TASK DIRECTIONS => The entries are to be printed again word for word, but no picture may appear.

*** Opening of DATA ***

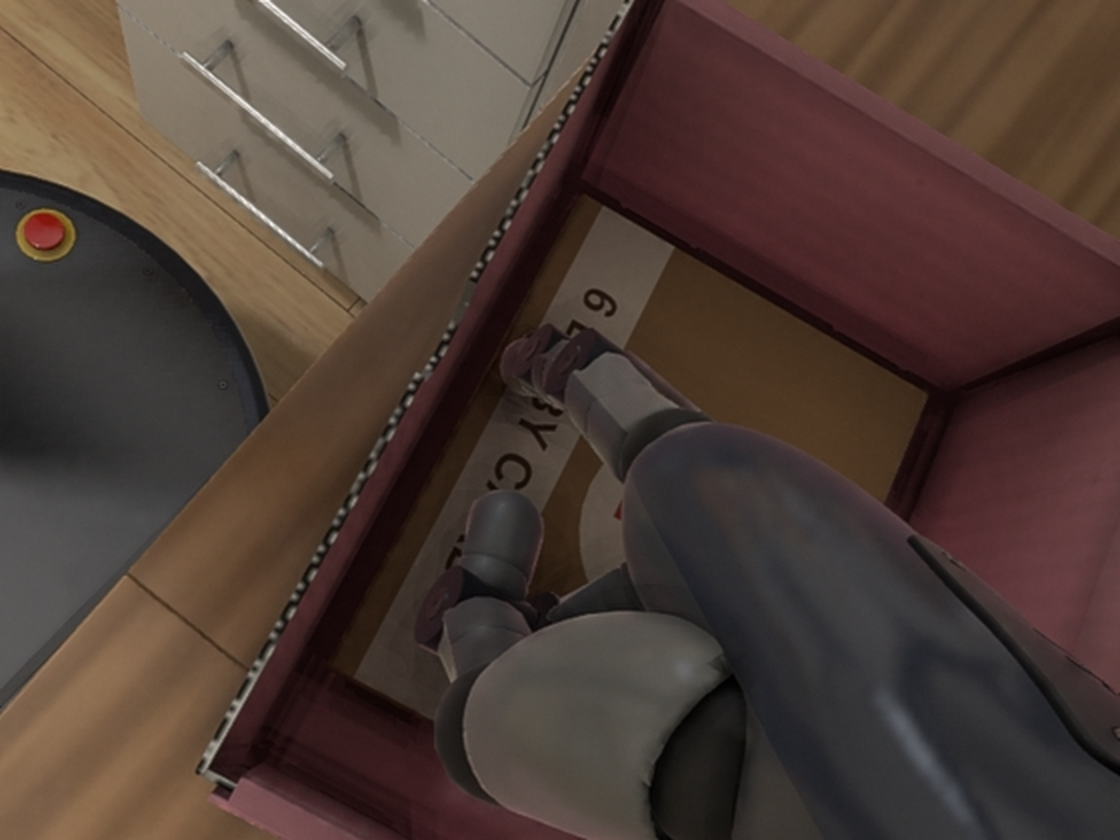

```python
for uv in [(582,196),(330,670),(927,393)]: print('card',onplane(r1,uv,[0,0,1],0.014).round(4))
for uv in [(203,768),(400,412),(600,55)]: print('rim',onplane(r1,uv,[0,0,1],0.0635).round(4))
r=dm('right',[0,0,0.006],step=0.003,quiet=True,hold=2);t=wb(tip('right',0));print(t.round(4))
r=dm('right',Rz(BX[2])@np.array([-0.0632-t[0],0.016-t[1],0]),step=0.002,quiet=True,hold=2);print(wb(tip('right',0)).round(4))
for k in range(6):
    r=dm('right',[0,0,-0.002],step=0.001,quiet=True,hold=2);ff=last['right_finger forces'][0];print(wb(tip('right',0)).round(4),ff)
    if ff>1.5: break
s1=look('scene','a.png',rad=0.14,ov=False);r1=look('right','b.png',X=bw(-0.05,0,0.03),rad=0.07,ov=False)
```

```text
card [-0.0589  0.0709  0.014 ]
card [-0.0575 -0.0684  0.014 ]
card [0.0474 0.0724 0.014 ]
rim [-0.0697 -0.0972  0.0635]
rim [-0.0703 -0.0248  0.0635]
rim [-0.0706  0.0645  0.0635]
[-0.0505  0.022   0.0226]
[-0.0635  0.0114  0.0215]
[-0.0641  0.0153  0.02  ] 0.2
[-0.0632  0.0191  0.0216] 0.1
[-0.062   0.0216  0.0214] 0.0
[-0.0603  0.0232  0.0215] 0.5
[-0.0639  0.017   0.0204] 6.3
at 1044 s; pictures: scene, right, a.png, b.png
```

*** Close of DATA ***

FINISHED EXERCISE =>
```python
for uv in [(582,196),(330,670),(927,393)]: print('card',onplane(r1,uv,[0,0,1],0.014).round(4))
for uv in [(203,768),(400,412),(600,55)]: print('rim',onplane(r1,uv,[0,0,1],0.0635).round(4))
r=dm('right',[0,0,0.006],step=0.003,quiet=True,hold=2);t=wb(tip('right',0));print(t.round(4))
r=dm('right',Rz(BX[2])@np.array([-0.0632-t[0],0.016-t[1],0]),step=0.002,quiet=True,hold=2);print(wb(tip('right',0)).round(4))
for k in range(6):
    r=dm('right',[0,0,-0.002],step=0.001,quiet=True,hold=2);ff=last['right_finger forces'][0];print(wb(tip('right',0)).round(4),ff)
    if ff>1.5: break
s1=look('scene','a.png',rad=0.14,ov=False);r1=look('right','b.png',X=bw(-0.05,0,0.03),rad=0.07,ov=False)
```

```text
card [-0.0589  0.0709  0.014 ]
card [-0.0575 -0.0684  0.014 ]
card [0.0474 0.0724 0.014 ]
rim [-0.0697 -0.0972  0.0635]
rim [-0.0703 -0.0248  0.0635]
rim [-0.0706  0.0645  0.0635]
[-0.0505  0.022   0.0226]
[-0.0635  0.0114  0.0215]
[-0.0641  0.0153  0.02  ] 0.2
[-0.0632  0.0191  0.0216] 0.1
[-0.062   0.0216  0.0214] 0.0
[-0.0603  0.0232  0.0215] 0.5
[-0.0639  0.017   0.0204] 6.3
at 1044 s; pictures: scene, right, a.png, b.png
```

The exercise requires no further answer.